Al oír esto me sobresalté.

—¿Y cómo es posible —dije— que trabajen ustedes por una solución progresista y al mismo tiempo por otra reaccionaria?

—El dinero, señor de Aviraneta, es muy elástico.

—Es posible. ¿Y por qué me cuenta usted eso?

—Se lo cuento porque vengo a proponerle que se pase usted a nuestro campo.

—No; yo no cambio de criterio porque sí.

—No será porque si; será con su cuenta y razón. Mis socios y yo le ofrecemos, si se pasa a nuestro campo a trabajar en la empresa: primero, sueldo doble del que le dé el gobierno español, y segundo, una cantidad que no baje de doscientos mil francos, la mitad al comenzar los trabajos y la otra mitad al terminarlos… ¿Qué me dice usted de la proposición?

—Le diré a usted que no me vendo. No soy un tránsfuga ni un traidor. Ya empiezo a ser viejo; tenía alguna fortuna, que la empleé y la perdí en mis empresas políticas… Lo único que me queda para vivir es la idea de haber obrado siempre con arreglo a mi conciencia.

—Llegaríamos a más.

—Es inútil, no me vendo. El brigadier Rosales, secretario del infante don Francisco, me ha propuesto varias veces en Madrid trabajar a favor del infante, y no he querido nunca.

—¿Por qué?

—Porque no me parece viable la combinación. No creo que pueda tener éxito. Para los tradicionalistas y partidarios de la ley sálica, el rey debe ser don Carlos; para los liberales, que quieren la tradición española anterior a los Austrias y a los Borbones, la reina tiene que ser Isabel. Un tercero en discordia no representa nada.

—Bien; ¿y no es más lógico que en vez de razonar mejor o peor, y seguir en una posición prácticamente mala, en la cual no cosechará usted más que ingratitudes, se pase a nuestro campo, donde le pagaremos mejor y le daremos una cantidad para que pueda usted descansar en su vejez?

—No, no es más lógico.

—¿Por qué?

—Porque yo me avergonzaría de haber traicionado a mis amigos, y aunque tuviera algún dinero viviría descontento, sin tranquilidad y sin reposo.

—¿Así que no quiere usted nada con nosotros?

—En esa cuestión, nada.

—¿Nos declara usted la guerra?

—No; son más bien ustedes los que parece que me la quieren declarar a mí.

—Es que usted quiere ponerse contra nosotros. Es una estupidez, señor Aviraneta.

—No digo que no.

—Se perjudica usted.

—Quizá; no hago más que ser fiel a mis compromisos.

—Perdone usted que se le diga; pero esa es una manifestación de un orgullo inconmensurable.

—¿Por qué?

—¡Ser fiel a sus compromisos! ¡No dice usted nada! ¿Pero eso quién lo es? Es demasiado lujo para un hombre de esta época.
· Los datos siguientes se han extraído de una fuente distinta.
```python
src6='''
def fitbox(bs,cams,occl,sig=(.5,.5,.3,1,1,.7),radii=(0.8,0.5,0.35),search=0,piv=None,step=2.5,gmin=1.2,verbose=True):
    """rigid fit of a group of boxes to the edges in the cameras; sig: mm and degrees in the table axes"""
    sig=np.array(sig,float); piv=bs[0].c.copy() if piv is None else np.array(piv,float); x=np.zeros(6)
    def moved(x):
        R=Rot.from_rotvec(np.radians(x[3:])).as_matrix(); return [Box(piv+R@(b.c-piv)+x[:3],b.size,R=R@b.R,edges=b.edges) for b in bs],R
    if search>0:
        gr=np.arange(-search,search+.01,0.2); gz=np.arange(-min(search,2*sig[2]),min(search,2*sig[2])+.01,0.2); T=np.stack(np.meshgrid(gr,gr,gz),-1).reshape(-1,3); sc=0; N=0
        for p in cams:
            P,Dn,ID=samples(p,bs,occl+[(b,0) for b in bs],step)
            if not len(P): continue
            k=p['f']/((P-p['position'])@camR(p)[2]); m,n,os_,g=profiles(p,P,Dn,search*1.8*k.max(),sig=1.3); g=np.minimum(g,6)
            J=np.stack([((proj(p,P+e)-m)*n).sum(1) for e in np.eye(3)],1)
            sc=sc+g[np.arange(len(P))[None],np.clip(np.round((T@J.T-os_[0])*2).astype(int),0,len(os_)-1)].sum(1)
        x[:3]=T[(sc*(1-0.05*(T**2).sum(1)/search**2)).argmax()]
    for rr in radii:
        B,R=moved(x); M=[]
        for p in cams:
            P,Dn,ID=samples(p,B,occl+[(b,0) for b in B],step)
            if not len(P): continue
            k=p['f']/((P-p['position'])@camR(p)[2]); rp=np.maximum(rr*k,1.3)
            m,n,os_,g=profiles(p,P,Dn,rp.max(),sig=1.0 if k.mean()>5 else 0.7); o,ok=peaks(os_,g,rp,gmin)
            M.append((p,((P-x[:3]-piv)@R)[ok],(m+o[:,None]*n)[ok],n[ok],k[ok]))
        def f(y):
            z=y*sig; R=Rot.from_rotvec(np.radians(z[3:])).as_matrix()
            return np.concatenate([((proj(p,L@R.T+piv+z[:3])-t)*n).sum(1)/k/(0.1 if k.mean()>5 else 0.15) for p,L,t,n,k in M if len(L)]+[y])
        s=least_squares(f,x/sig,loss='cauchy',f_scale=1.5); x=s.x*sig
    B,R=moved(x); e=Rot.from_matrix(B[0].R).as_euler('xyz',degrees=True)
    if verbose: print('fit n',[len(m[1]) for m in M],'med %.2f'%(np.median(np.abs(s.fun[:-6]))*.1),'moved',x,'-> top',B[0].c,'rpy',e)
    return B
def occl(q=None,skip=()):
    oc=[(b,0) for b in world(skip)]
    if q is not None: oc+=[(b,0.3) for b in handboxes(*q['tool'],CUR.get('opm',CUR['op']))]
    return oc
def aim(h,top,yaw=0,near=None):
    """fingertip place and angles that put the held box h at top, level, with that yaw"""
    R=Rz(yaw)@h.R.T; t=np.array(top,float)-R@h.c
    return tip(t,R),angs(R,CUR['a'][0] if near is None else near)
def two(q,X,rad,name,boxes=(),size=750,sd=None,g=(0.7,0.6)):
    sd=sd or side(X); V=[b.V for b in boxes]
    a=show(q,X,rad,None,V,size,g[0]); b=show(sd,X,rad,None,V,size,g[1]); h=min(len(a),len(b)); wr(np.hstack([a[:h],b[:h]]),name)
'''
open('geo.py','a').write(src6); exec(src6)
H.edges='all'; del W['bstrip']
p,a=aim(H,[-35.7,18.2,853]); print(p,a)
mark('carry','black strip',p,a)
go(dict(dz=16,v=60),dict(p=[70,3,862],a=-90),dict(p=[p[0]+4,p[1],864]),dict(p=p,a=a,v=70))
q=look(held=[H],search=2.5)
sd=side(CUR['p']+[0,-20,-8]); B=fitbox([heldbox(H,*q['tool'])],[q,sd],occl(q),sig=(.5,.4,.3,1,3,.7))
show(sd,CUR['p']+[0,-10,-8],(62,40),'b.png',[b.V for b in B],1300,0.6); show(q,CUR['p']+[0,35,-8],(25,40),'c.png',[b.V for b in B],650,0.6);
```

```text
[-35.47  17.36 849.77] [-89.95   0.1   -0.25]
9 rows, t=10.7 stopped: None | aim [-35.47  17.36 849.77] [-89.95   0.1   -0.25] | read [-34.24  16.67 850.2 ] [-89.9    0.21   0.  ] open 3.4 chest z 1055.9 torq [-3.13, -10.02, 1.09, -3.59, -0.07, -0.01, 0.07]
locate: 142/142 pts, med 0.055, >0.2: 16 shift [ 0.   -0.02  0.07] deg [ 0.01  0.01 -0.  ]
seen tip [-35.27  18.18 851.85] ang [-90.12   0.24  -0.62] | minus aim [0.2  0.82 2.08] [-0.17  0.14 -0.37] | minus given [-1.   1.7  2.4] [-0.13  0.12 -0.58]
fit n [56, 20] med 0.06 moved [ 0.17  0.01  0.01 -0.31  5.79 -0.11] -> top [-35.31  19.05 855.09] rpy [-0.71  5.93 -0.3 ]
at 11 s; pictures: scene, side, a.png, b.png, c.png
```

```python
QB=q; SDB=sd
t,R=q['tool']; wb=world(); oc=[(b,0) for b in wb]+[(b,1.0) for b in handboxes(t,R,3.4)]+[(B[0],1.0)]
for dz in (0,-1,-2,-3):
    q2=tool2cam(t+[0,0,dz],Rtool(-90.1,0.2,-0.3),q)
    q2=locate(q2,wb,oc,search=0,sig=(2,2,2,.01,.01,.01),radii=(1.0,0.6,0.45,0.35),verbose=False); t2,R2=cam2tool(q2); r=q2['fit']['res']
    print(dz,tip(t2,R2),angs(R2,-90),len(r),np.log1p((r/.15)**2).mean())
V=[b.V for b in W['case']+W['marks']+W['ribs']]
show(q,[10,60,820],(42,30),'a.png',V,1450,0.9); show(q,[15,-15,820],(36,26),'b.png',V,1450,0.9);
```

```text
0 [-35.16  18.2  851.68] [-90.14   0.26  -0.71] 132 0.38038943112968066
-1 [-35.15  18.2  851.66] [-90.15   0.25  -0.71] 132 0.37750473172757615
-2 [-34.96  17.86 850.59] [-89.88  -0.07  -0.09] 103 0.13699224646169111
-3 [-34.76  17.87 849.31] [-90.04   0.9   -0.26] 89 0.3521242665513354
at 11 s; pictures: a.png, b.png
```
—Quizá lo sea para una persona como ustedes, acostumbrados a una vida rumbosa y espléndida; pero para mí, que vivo oscuramente, no lo es.

—Sí lo es también.

—Bueno, no discutamos. Quiero tener ese lujo; me he comprometido a defender a la reina Isabel y a la libertad, y cumplo mi compromiso.

—Está bien. ¿Así que no podemos contar con usted?

—Ya lo he dicho; para eso, no.

—Se pone usted contra nosotros…

—No.

—No le choque a usted que le hagamos la guerra.

—No me chocará. Sabe uno también defenderse.

—No le extrañe a usted que le perjudiquemos como podamos. El dinero no tiene entrañas.

—¡Qué se va a hacer!

—Le daremos a usted un plazo para reflexionar.

—Es inútil.

—Entonces, adiós. El que seamos enemigos no hace que desmerezca nada mi estimación por usted. La vida es así. El infame Aviraneta, el malvado Aviraneta es un personaje calderoniano o un tipo del Romancero; en cambio, muchos que son espías y logreros en la realidad, pasan ante la multitud por hombres probos, de una moral intachable. Usted prefiere serlo que parecerlo. Allá usted. Adiós, señor Aviraneta.

—¡Adiós! —y le acompañé a la puerta.

Me quedé pensando que estas gentes que se creen listas no comprenden muchas cosas. No sólo el dinero es la base de la vida; vegetar despreciado por los pocos amigos y no tener la estimación de sí mismo, es una cosa muy triste, muy difícil de soportar, y esto no es una fantasía romántica, es una realidad.